Look at the line, “what typa drinks you be sippin” THAT LINE SHOULD HELP YOU.

And as a lifelong resident of a pocket of Appalachia isolated from large cities, you are going to have to take me at my word for what I’ve seen and heard here. Kids pick up phrases from pop culture and incorporate them into daily speak. I grew up with primarily mixed kids who identified more strongly with black culture, but having limited contact with the all-black community means they often too cues from music, sports, and movies. It isn’t just a few sheltered white folk who think that the “be” convention is common, sheltered black kids screw it up, too, in an attempt to embrace the identity they prefer. Dismiss that silly song and wipe out a minor cultural artifact that bleeds into language today and will (mark my words) make it into Linguistics class if it hasn’t already.

I probably shouldn’t have referred to the songs at all. The crux of my argument was:

[QUOTE=AClockworkMelon]
It’s trivial to say “he wasn’t referring to the pain his thumb was in at that moment, but rather the pain it had been in for the last few days.”
[/quote]
Monstro’s post kind of addressed that by implying that the way to check is by seeing if you can swap out “be” for “always” without changing a sentence’s intended meaning. Does that mean a black person would never say, for example, “You be tripping” to a person they’re meeting/hearing about for the first time? Would the universe fold in on itself if they did?

You are really really stretching. She is “habitually” sippin?

How about (from Mac Miller):

But sometimes I be feelin’ like a needle to these young kids

Is he saying that he “habitually” feels like a needle? Or that he “sometimes” does? Because the two don’t work together.

Well, sigh. I would say it if I thought they are the type to trip often. Put it this way, If you met someone new, and they did something stupid, would you say to them “Wow, you really do dumb stuff”?

Maybe or maybe not, right?

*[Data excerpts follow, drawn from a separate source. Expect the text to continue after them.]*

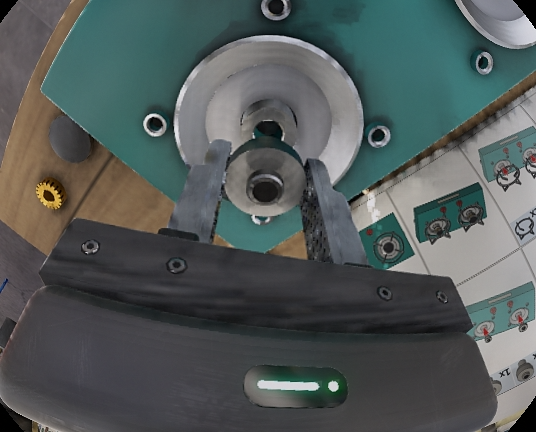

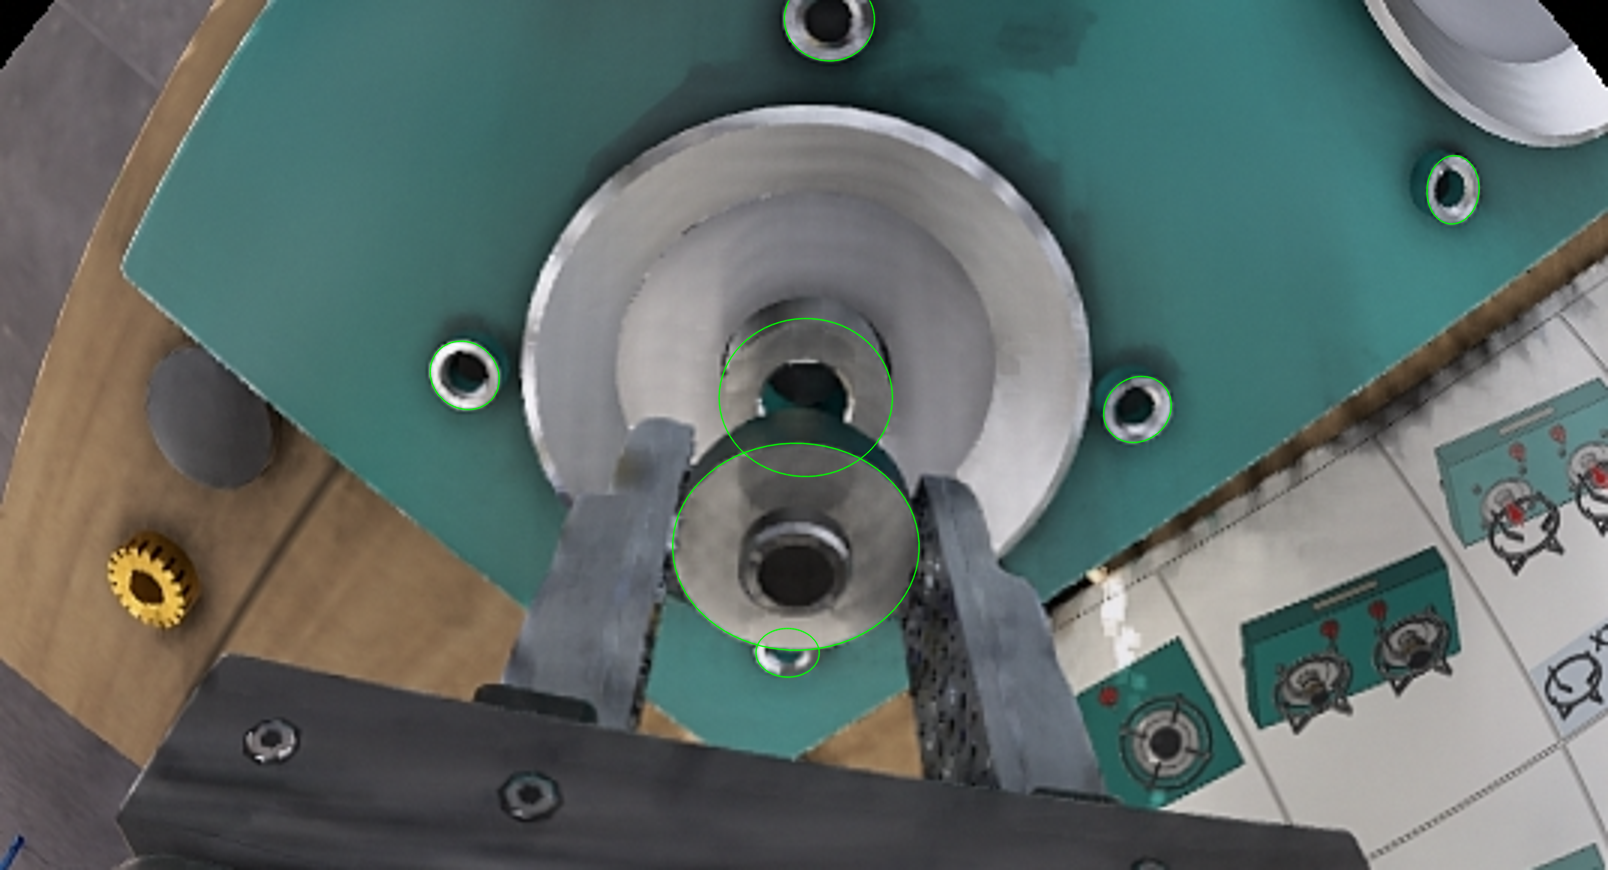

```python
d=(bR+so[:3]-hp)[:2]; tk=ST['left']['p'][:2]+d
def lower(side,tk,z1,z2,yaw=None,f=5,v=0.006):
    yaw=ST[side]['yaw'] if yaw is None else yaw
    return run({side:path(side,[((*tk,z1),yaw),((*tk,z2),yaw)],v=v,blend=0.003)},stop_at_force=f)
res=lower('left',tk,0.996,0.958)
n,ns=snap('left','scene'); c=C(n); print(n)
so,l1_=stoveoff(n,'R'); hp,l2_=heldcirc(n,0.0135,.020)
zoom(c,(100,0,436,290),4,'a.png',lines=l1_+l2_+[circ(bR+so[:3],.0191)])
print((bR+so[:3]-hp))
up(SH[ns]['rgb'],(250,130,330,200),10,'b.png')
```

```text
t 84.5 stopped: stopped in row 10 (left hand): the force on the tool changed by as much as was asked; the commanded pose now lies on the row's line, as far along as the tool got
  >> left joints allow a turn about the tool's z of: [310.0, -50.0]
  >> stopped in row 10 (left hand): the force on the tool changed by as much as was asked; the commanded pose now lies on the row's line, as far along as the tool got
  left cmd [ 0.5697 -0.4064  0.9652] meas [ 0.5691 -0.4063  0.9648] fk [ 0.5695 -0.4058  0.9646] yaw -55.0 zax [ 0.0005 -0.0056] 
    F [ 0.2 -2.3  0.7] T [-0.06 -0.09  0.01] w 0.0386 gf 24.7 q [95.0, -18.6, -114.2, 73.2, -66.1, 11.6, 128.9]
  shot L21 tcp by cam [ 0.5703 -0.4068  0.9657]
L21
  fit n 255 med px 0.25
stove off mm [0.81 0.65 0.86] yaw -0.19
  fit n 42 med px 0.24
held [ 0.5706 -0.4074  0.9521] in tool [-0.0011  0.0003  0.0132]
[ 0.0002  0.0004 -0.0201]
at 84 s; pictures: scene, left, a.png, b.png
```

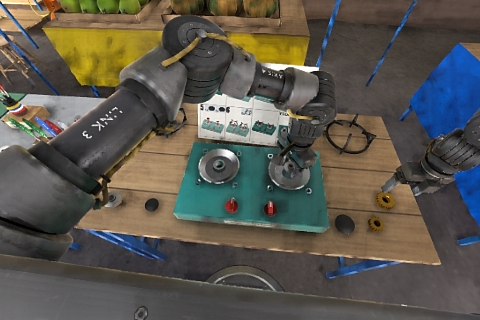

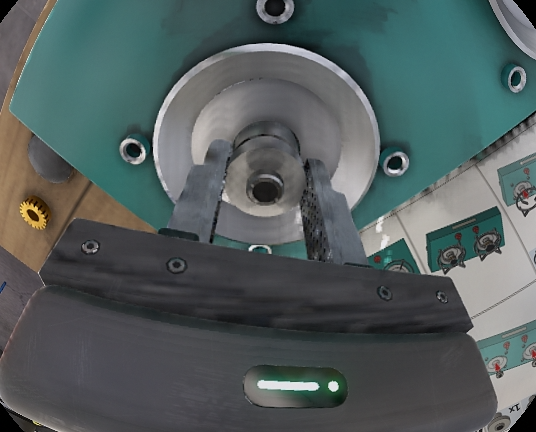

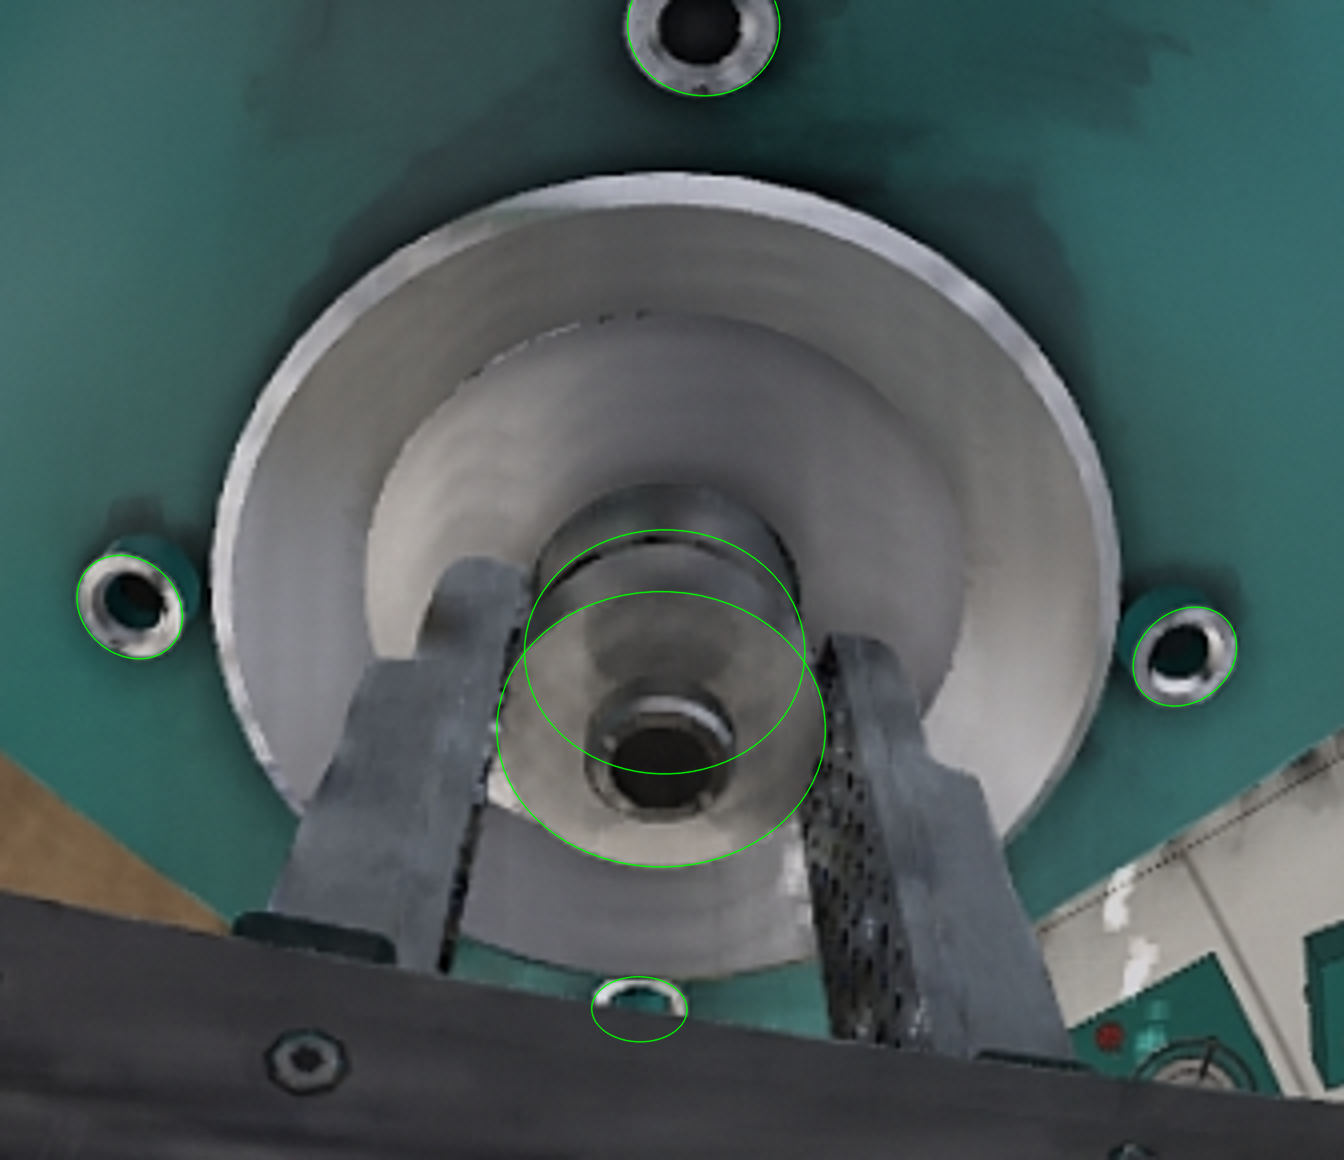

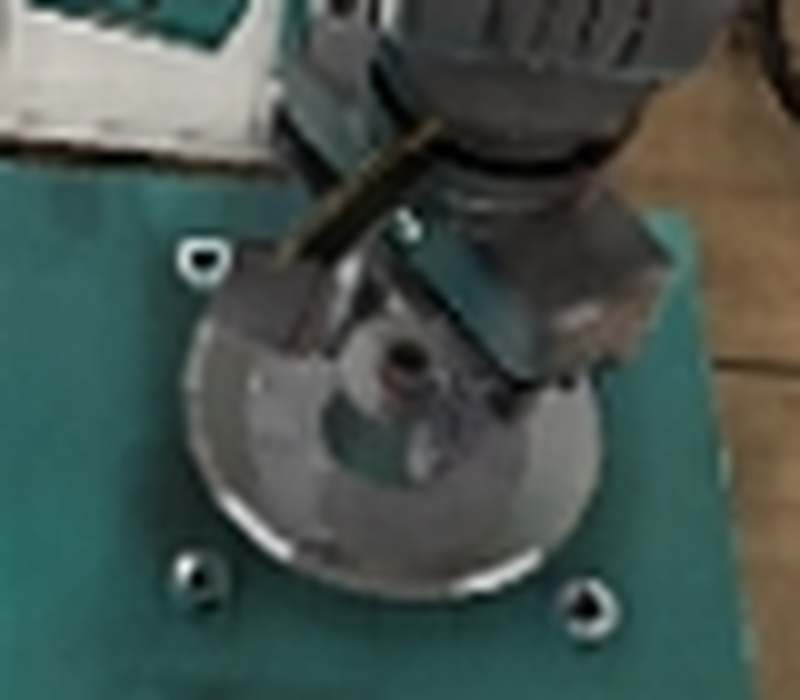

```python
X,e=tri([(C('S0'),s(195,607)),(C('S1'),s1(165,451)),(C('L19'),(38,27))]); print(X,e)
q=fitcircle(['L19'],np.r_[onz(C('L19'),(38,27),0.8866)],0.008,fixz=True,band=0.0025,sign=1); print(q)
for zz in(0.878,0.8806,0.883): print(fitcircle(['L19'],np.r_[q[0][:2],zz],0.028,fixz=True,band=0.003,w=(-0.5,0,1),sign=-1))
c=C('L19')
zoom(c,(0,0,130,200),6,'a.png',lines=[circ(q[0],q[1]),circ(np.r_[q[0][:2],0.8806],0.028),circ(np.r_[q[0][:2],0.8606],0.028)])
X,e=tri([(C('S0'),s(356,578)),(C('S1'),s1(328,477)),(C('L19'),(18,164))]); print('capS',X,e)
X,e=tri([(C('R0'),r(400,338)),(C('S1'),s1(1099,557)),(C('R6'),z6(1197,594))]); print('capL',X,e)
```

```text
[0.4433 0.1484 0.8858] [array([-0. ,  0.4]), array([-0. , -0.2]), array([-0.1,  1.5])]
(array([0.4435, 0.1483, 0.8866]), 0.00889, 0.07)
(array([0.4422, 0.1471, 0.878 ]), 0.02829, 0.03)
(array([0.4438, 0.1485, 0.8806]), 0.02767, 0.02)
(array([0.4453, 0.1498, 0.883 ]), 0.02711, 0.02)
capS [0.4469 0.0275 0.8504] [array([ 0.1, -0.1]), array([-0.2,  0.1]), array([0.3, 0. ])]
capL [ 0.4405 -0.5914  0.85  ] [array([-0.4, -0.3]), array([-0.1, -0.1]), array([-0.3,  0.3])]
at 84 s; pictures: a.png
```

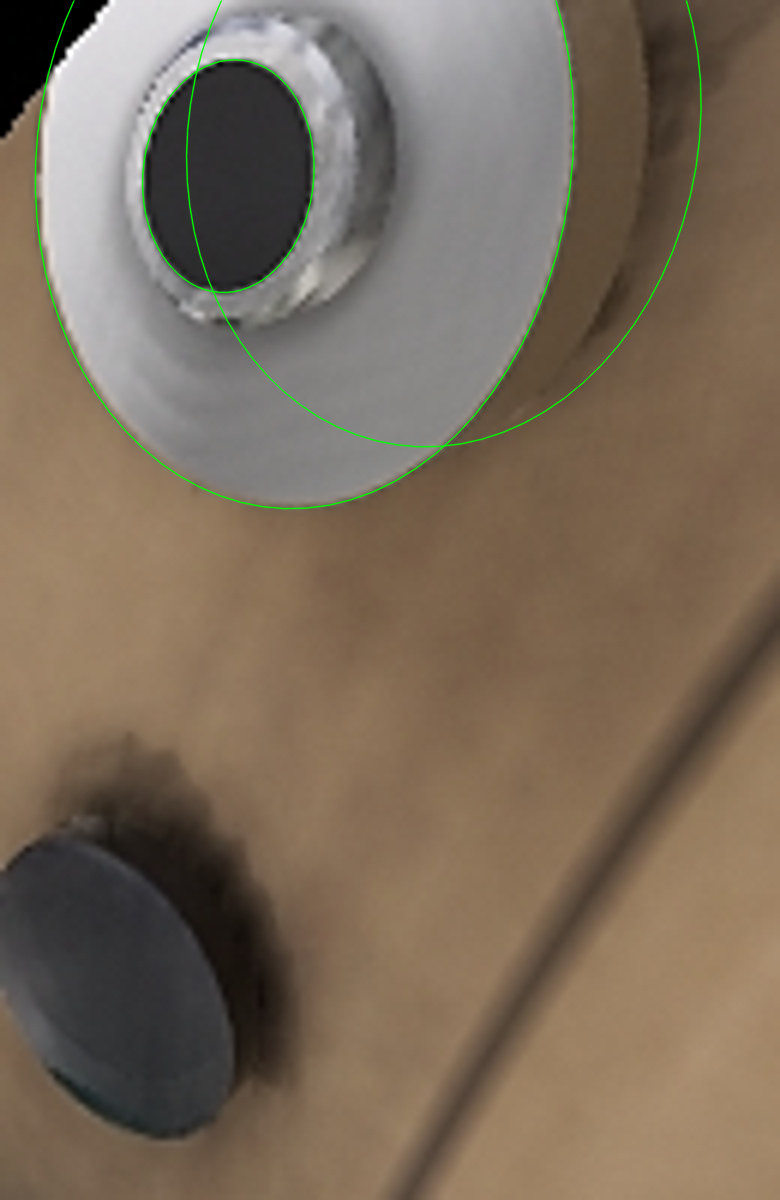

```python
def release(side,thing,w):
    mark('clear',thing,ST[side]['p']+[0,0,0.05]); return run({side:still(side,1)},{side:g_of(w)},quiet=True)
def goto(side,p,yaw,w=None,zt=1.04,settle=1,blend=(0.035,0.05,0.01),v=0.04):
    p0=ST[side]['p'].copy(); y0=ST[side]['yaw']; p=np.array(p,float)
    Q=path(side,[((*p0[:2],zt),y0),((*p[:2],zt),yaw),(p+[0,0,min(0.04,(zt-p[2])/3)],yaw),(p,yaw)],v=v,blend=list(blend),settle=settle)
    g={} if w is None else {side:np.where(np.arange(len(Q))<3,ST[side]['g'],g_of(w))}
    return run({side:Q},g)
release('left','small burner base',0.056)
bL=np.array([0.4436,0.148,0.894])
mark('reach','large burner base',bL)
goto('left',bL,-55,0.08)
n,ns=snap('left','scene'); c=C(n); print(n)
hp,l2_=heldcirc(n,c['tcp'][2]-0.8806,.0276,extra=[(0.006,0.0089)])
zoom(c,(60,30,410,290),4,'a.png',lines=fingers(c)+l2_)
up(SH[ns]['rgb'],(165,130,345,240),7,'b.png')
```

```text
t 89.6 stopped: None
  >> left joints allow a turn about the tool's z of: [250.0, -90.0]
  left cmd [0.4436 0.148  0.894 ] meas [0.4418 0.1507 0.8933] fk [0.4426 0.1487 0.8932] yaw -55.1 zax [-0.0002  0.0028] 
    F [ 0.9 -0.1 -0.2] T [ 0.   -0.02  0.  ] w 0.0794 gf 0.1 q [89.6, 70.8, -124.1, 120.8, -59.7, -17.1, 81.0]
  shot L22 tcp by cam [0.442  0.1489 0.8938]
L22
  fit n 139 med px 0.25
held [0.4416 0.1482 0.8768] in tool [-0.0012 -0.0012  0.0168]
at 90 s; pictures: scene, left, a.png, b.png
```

But if you DID say that, it would mean you think they do dumb stuff regularly, not just that one time.

My guess is both thumb guy and dick guy had been hurting for quite some time before complaining and seeking help, and dick guy was just wisecracking to take down his embarrassment a notch.

No. I’m not reaching. I actually think I’M ABOUT TO HAVE A BREAKTHROUGH WITH YOU.

Listen. He said drinkS. Plural. So that means he CAN’T mean what kind of drink are you sipping right now. He isn’t drinking two drinks at the same time, Terr.

You are hung up on the word ‘habitual’ SOMETIMES works just as well!

Should I try it out and see? I’m feeling kind of reckless, and this universe is kinda going to hell.

You don’t need to get to a breakthrough. I understand that the Ebonics grammar may favor the turn of phrase that you’re trying to explain. What I am amazed at is your insistence that all Ebonics users follow that, and none of them could possibly use the verb differently than your “accepted” use. That kind of absolutism is ridiculous. Native English speakers constantly mangle English grammar. Why you think that Ebonics speakers cannot possibly mangle Ebonics grammar is puzzling.